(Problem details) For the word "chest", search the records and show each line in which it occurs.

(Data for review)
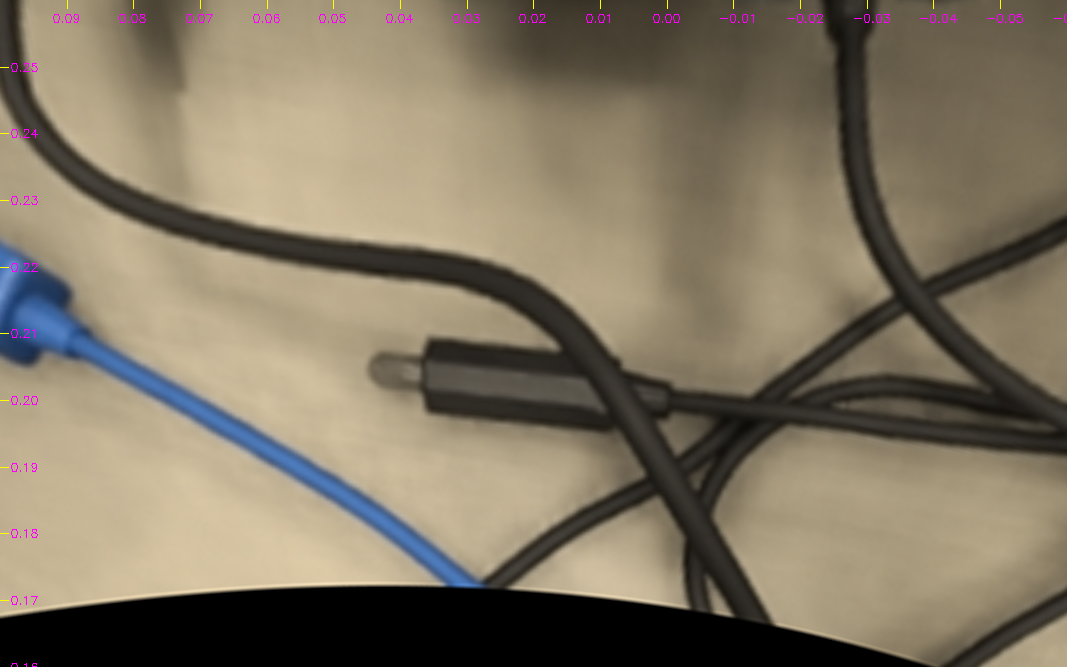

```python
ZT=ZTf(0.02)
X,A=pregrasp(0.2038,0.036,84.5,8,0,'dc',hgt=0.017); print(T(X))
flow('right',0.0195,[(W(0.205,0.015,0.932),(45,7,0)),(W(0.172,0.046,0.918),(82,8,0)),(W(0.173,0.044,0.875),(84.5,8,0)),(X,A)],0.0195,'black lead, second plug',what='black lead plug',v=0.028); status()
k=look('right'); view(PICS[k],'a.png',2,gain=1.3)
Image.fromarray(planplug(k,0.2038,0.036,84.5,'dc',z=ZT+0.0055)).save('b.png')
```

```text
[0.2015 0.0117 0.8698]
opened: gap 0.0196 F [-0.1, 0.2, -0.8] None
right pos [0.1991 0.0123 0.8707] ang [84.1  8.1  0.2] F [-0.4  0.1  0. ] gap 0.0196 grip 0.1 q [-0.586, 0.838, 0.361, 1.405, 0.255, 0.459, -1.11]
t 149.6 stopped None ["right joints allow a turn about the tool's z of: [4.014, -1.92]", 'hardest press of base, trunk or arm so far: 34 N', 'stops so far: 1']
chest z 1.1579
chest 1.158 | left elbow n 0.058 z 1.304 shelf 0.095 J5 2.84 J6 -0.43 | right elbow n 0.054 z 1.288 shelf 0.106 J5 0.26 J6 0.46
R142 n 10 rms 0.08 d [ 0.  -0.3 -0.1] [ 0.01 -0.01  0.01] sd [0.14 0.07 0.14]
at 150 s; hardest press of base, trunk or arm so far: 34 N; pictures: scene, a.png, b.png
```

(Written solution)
chest z 1.1579
chest 1.158 | left elbow n 0.058 z 1.304 shelf 0.095 J5 2.84 J6 -0.43 | right elbow n 0.054 z 1.288 shelf 0.106 J5 0.26 J6 0.46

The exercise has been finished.